Saint Lucia introduces tourist accommodation fee

Following consultations with stakeholders in the industry, the Saint Lucia government will be introducing a tourist accommodation fee to be used for destination marketing and development.

As of April 1, 2020, stayover visitors to Saint Lucia will be required to pay an accommodation fee on their nightly stay on the island.  All accommodation providers on the island (hotels, guest houses, villas, apartments etc.) will be required to collect from their stay over guests US$3.00 and US$6.00 respectively on a nightly rate below or above US$120. The fees will be paid by the stayover visitor and collected by accommodation providers who will remit the fees collected to the government via the Saint Lucia Tourism Authority.

Guests at accommodation services sourced through sharing platforms such as Airbnb and VRBO will be subject to an accommodation fee of 7% on the full cost of the stay.

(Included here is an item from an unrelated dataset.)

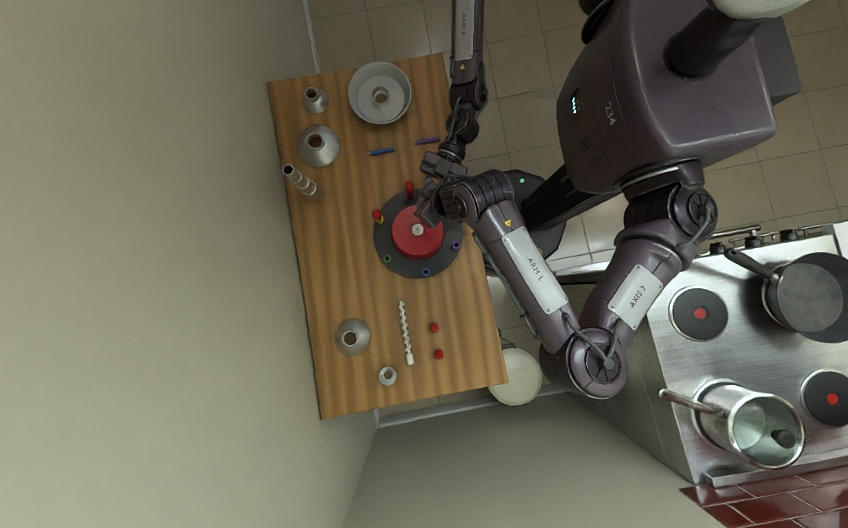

The tourist accommodation fee will be used to finance the destination marketing activities undertaken by the Saint Lucia Tourism Authority (SLTA) as it promotes Saint Lucia’s tourism product worldwide and particularly in key markets within the US, Canada, the Caribbean, the United Kingdom and Europe.  The fee will also be used to support village tourism development and destination management and development of the local product in Saint Lucia.  The intention is to strengthen the SLTA’s ability to increase its marketing of the destination and to support tourism development in Saint Lucia with the collection of a fee that correlates to visitor arrivals.

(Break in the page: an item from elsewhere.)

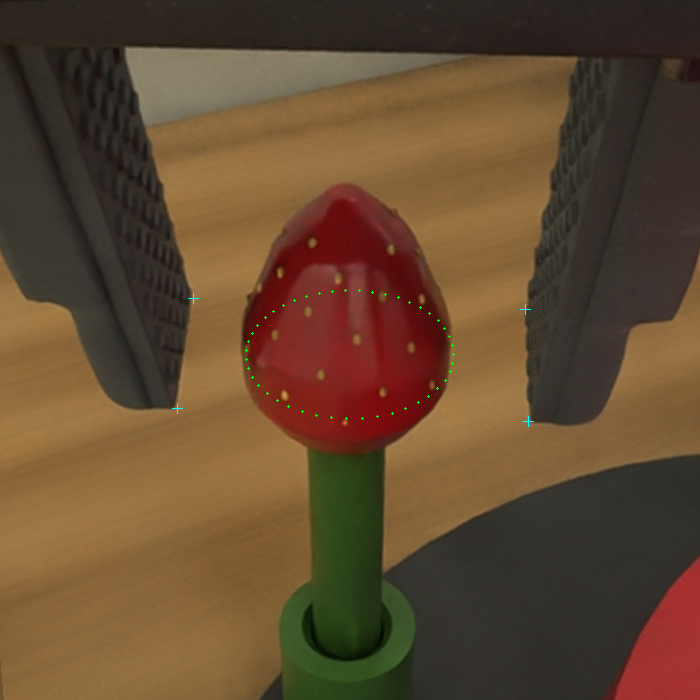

Saint Lucia attracts up to 350,000 stay-over visitors to its shores every year.  SLTA has set a target of 541,000 stay-over visitors by 2022.  SLTA wants to increase airlift seat capacity and load factor on all flights into Saint Lucia to 85%.  SLTA is also working towards increased awareness of brand Saint Lucia.  The SLTA’s annual budget for marketing and promotion is approximately $35 million.

The business of promoting a tourism destination is becoming increasingly challenging and highly competitive as countries worldwide try to capture a greater share of the growing tourist market.  Given this, it is now common practice for countries to finance the marketing of their tourism product through an accommodation fee or levy paid for by stayover visitors to the destination.

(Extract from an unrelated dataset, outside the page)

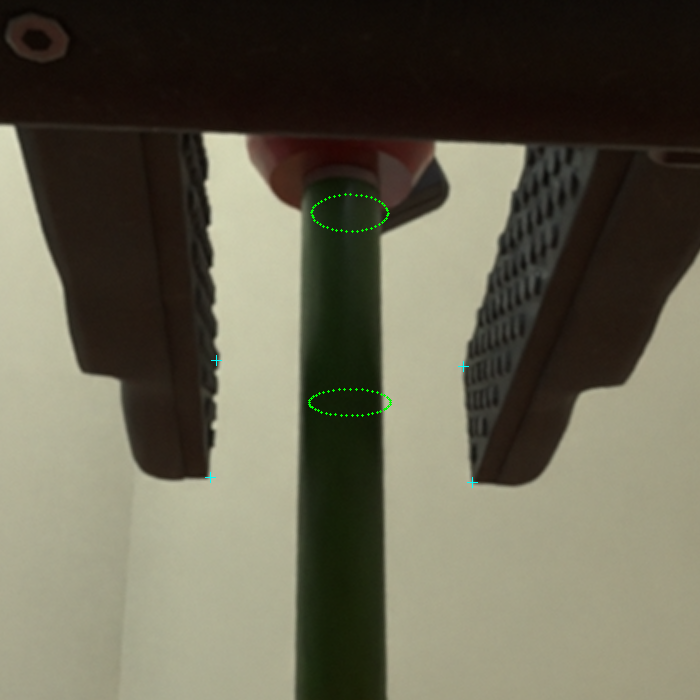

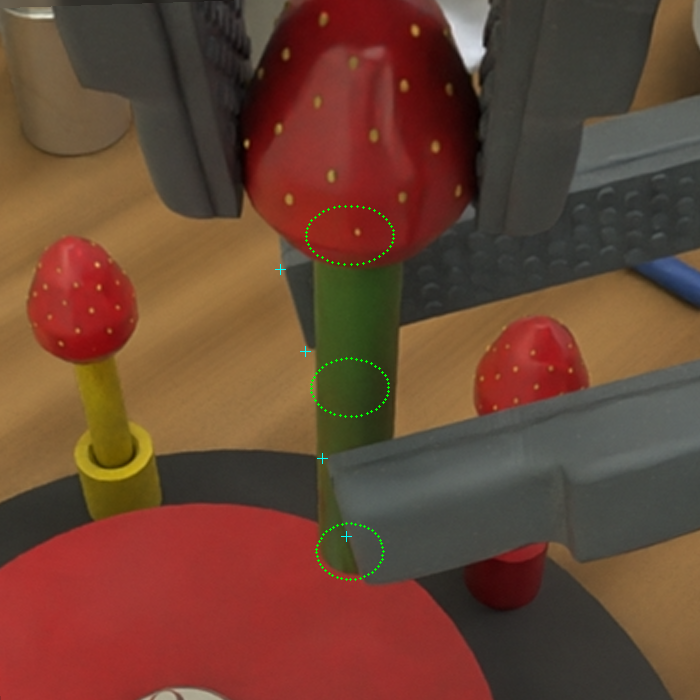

More established destinations with far greater resources than Saint Lucia such as Canada, the US and Italy all make use of accommodation fees for destination marketing purposes.  In addition, many Caribbean countries such as Jamaica, Barbados and Belize and those within the OECS including Anguilla, Antigua and Barbuda, St. Kitts and Nevis and Saint Vincent and the Grenadines, have implemented accommodation levies.  These levies are often applied on a per room, per night basis and are sometimes scaled (tiered) based on the type of property.  As configured, Saint Lucia’s Tourist Accommodation Fee is among the lowest in the OECS and CARICOM, and other well-established tourist destinations globally.  Saint Lucia’s fee structure is similar to the Maldives.

The Saint Lucia Tourism Authority is establishing a process to allow accommodation providers on island, international tour operators and booking websites to easily remit the fees they collect from stayover guests.  The system has built-in mechanisms to verify that the information being provided is accurate.  Given that an automated system for remitting the fees collected from guests will be utilised, the cost to accommodation providers will be negligible.

Tourism Minister Hon. Dominic Fedee says destination marketing benefits all players in the industry – accommodation providers, airlines, tour operators, travel agents, ground handlers, sites and attractions. He further commented, “It’s always a challenge for small countries to allocate much-needed resources towards tourism marketing. The accommodation fee allows tourism to pay for itself, as the tax will be levied to tourist to the island. It frees up much-needed funds for healthcare, education and national security.”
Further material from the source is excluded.